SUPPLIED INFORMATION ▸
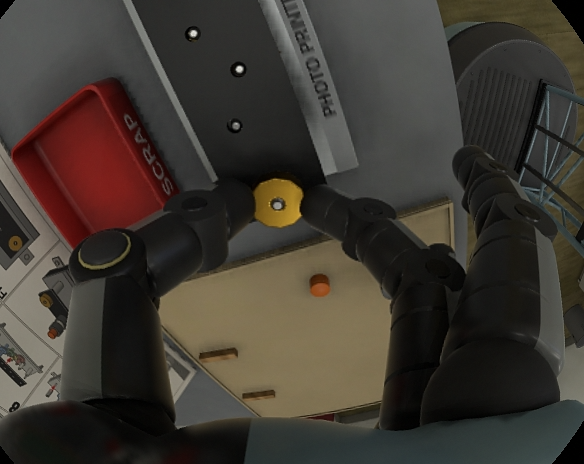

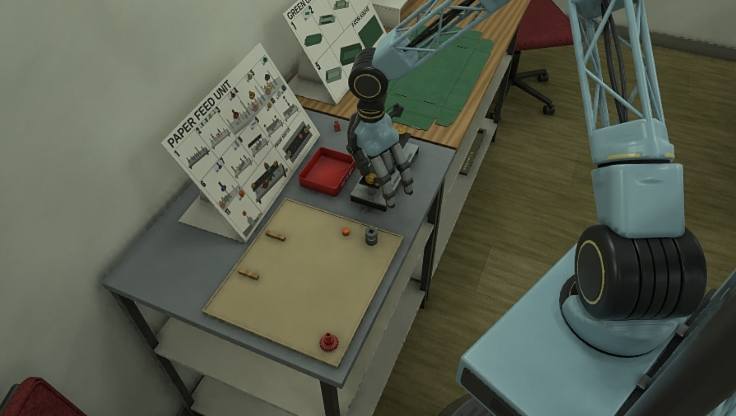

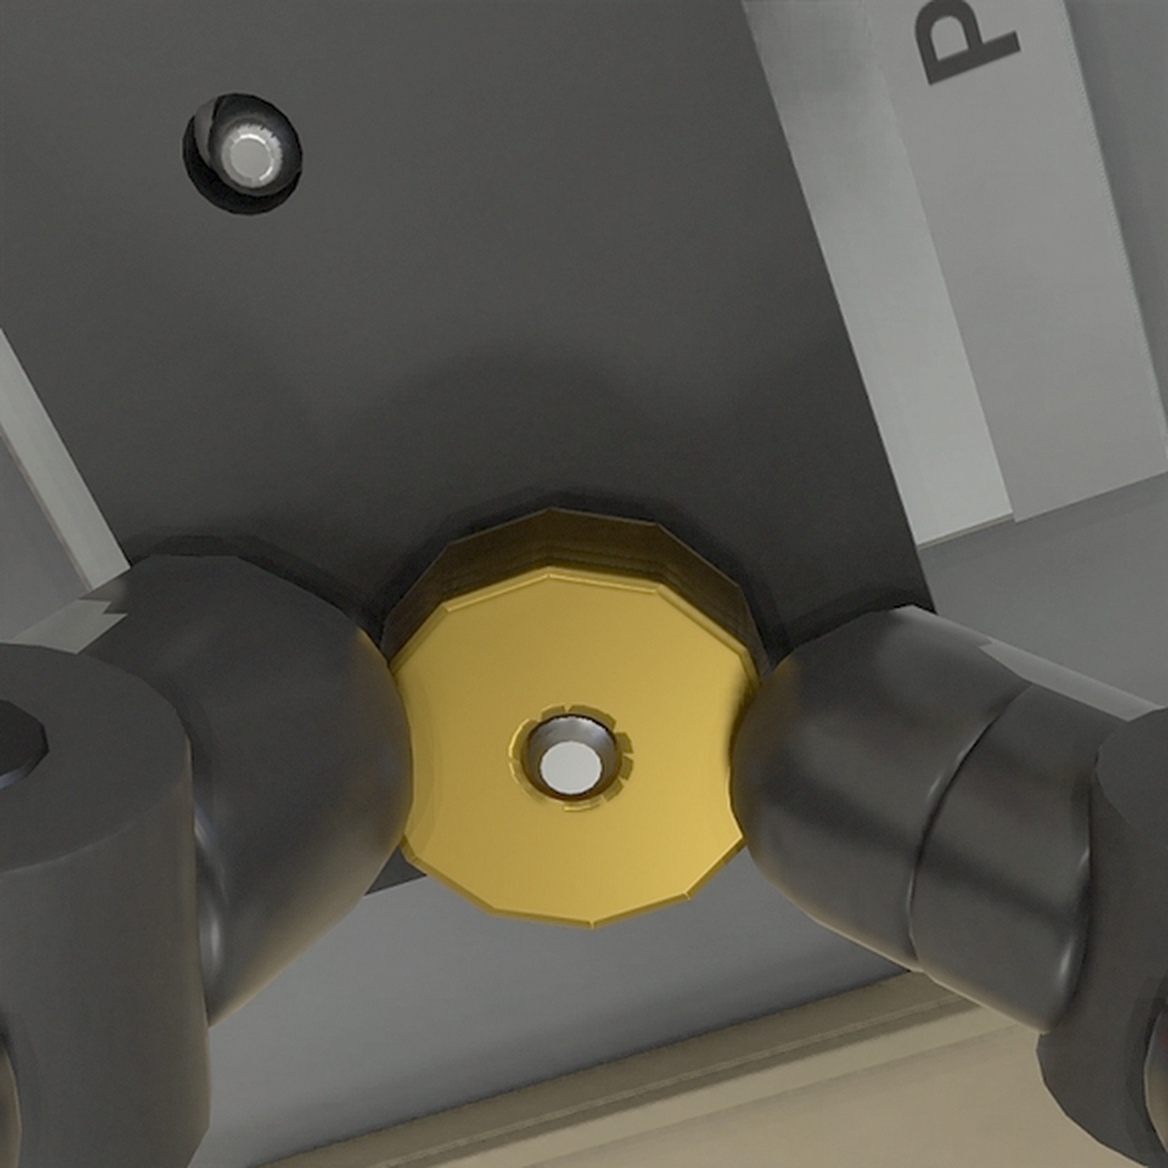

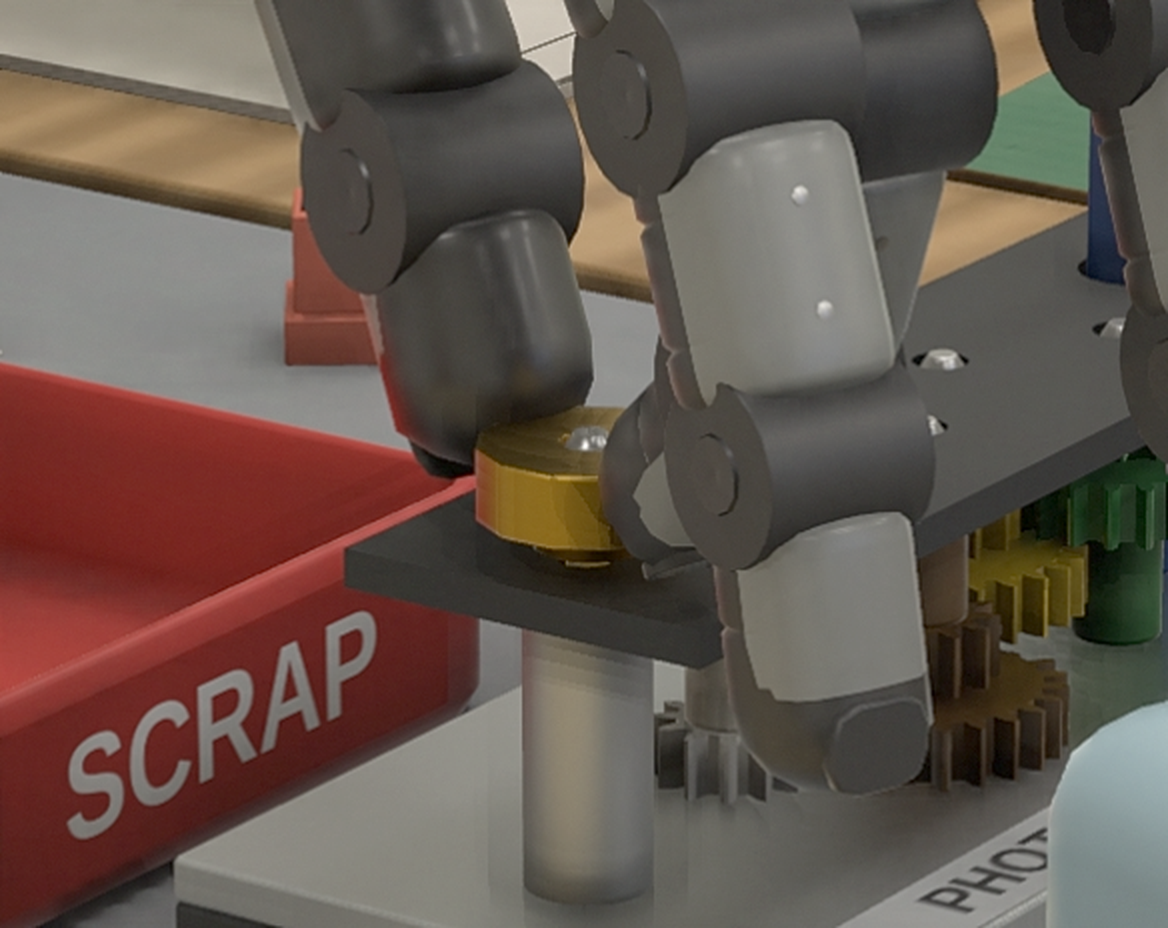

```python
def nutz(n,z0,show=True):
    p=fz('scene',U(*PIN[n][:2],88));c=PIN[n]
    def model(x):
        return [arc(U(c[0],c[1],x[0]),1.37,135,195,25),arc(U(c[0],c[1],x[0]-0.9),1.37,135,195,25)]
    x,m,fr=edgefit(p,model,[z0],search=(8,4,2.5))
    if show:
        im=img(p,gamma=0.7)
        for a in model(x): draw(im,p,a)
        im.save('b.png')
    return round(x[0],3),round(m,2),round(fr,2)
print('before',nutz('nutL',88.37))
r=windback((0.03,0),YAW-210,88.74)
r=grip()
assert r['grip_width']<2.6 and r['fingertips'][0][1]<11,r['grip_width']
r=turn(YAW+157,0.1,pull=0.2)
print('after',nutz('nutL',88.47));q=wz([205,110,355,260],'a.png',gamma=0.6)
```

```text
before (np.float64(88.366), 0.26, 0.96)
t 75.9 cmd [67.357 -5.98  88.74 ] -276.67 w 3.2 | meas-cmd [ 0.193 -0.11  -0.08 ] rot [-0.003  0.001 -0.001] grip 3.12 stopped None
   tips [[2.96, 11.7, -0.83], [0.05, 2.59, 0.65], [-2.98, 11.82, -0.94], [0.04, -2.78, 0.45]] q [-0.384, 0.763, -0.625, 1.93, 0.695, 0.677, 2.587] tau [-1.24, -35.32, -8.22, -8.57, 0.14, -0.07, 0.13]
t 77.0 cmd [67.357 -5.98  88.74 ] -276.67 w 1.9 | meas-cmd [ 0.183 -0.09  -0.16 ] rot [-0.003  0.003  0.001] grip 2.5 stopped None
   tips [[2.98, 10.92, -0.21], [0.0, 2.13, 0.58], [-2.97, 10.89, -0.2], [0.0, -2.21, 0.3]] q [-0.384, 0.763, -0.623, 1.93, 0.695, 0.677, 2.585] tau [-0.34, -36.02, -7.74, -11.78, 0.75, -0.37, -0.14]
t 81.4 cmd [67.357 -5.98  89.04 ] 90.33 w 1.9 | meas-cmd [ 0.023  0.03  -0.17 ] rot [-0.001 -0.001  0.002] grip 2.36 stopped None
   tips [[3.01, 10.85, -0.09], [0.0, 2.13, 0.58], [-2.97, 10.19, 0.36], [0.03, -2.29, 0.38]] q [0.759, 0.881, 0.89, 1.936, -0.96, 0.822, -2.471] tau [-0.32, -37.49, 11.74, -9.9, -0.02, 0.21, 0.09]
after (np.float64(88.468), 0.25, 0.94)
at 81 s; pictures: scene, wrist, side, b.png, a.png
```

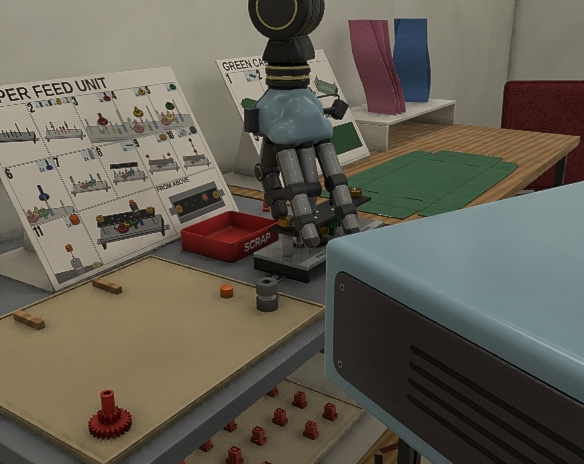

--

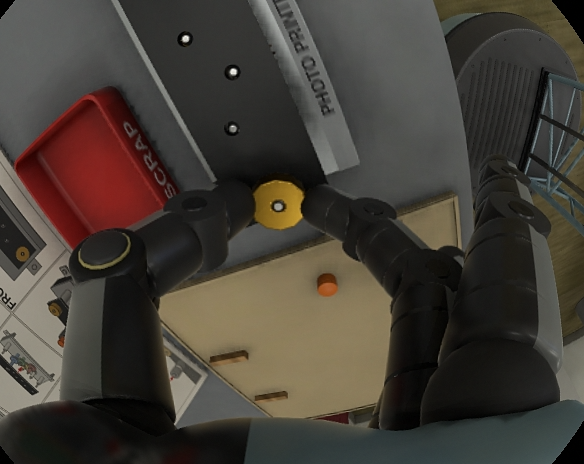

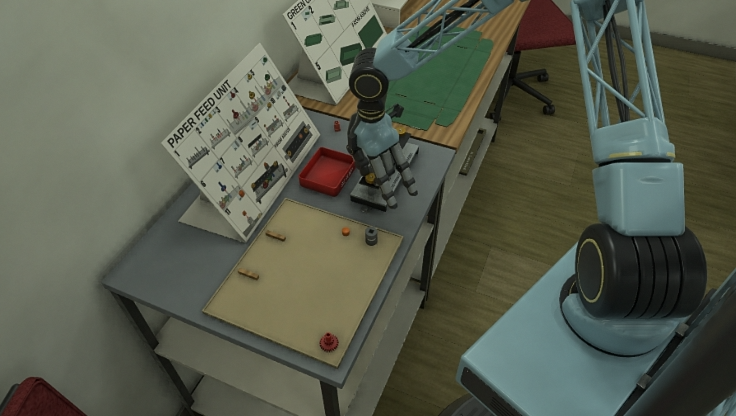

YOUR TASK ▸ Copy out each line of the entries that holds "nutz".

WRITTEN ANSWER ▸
def nutz(n,z0,show=True):
print('before',nutz('nutL',88.37))
print('after',nutz('nutL',88.47));q=wz([205,110,355,260],'a.png',gamma=0.6)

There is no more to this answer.